- Born: 7 May 1969
- Died: 8 January 2006 (aged 36)

= Raatbek Sanatbayev =

Kyrgyzstani wrestler and politician

Raatbek Sanatbayev (7 May 1969 – 8 January 2006 in Bishkek, Kyrgyzstan) was a Kyrgyz Greco-Roman wrestler who competed in the Men's Greco-Roman 82 kg at the 1996 Summer Olympics and the Men's Greco-Roman 85 kg at the 2000 Summer Olympics. He won the bronze medal at the 1999 World Championships, and won the Asian Championship in 1999 and 2000, silver medals in the 1995 and 1997 Asian Championships and 1994 and 1998 Asian Games, and a bronze medal at the 1996 Asian Championships.

After retiring from the sport, he ran to become the head of the Kyrgyz Olympic Committee, recently vacated after the murder of Bayaman Erkinbayev the previous September. He was assassinated in 2006.

== Death ==
On 8 January 2006, while Sanatbayev was getting out of a car near a shopping center, two men attacked him, with one shooting him in the head. He died in hospital.

=== Criminal investigation ===
Aldoyar Ismankulov, the National Security Service chief for organized crime, was arrested for the murder within a few weeks, then released and eventually acquitted. Two other suspects were arrested on 2 February. But finally, on 16 April, it was announced that Kuban Jodoshev, who was allegedly responsible for seven murders including Sanatbayev's, was killed during a special police operation in Bishkek.

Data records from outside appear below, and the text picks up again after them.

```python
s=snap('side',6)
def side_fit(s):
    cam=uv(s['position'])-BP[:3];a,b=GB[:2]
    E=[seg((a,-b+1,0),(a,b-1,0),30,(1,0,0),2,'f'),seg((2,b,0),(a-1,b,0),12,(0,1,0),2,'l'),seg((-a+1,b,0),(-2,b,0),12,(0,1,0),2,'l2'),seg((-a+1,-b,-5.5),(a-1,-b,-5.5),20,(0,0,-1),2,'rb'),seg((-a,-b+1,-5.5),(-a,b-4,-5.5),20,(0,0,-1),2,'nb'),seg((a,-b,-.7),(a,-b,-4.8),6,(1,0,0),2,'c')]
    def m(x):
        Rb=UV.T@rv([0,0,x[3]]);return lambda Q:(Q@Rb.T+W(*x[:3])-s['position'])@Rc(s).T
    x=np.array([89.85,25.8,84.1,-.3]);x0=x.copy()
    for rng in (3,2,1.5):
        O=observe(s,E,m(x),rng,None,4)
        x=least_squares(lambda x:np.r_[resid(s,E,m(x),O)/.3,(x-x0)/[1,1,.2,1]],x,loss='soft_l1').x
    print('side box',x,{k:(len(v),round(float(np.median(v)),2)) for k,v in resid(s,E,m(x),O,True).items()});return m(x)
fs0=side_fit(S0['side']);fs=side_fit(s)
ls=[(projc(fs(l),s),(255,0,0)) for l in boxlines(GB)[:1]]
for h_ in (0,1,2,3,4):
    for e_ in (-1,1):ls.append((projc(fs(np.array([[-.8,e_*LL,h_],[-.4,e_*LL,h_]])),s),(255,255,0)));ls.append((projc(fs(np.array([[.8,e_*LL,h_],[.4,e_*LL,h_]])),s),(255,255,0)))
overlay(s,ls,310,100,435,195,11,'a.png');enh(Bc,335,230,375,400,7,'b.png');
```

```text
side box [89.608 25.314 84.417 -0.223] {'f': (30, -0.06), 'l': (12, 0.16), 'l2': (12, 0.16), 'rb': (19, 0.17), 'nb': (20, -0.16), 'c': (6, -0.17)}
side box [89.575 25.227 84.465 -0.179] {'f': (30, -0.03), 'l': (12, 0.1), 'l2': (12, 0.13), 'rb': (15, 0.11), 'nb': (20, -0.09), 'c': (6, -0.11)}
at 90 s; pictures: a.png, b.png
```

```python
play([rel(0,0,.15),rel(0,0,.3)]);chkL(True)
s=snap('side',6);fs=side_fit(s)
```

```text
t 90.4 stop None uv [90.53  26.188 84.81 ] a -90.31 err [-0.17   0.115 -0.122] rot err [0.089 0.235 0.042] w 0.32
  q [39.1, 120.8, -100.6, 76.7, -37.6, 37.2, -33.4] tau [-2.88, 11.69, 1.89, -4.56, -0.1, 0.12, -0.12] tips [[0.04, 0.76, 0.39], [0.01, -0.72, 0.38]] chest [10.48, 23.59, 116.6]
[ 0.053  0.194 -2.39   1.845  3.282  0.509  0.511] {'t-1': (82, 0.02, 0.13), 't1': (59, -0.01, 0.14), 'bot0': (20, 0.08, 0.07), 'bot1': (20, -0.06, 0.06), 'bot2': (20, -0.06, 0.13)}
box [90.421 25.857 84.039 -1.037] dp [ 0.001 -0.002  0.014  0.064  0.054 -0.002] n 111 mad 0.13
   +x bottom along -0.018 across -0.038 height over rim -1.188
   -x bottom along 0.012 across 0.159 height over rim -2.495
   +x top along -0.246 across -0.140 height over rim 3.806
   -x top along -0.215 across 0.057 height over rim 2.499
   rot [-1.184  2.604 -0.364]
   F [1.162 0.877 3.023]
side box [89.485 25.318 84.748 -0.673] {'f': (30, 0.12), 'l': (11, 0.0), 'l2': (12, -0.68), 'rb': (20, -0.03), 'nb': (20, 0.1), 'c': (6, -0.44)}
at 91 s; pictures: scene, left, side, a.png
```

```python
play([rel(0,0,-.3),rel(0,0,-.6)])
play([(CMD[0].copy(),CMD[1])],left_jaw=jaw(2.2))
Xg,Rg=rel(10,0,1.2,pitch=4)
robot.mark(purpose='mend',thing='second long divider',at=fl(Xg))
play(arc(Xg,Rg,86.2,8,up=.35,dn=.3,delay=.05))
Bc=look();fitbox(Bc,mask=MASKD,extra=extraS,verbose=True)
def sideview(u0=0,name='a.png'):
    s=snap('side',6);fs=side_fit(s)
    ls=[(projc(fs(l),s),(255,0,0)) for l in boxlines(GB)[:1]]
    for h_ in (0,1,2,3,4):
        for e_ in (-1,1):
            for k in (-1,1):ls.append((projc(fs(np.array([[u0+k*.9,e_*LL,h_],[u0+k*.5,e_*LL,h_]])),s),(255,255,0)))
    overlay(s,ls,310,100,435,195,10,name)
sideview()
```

Sanatbayev had been outspoken in his criticism of fellow-candidate, Ryspek Akmatbaev, a former boxer, businessman, and head of the Kyrgyzstan Fencing Federation, who was at the time on trial for murder, but was later acquitted. Akmatbaev went on to run for parliament in April - he won the election but was not seated because of his alleged criminal ties - when, on 14 May, he was also murdered.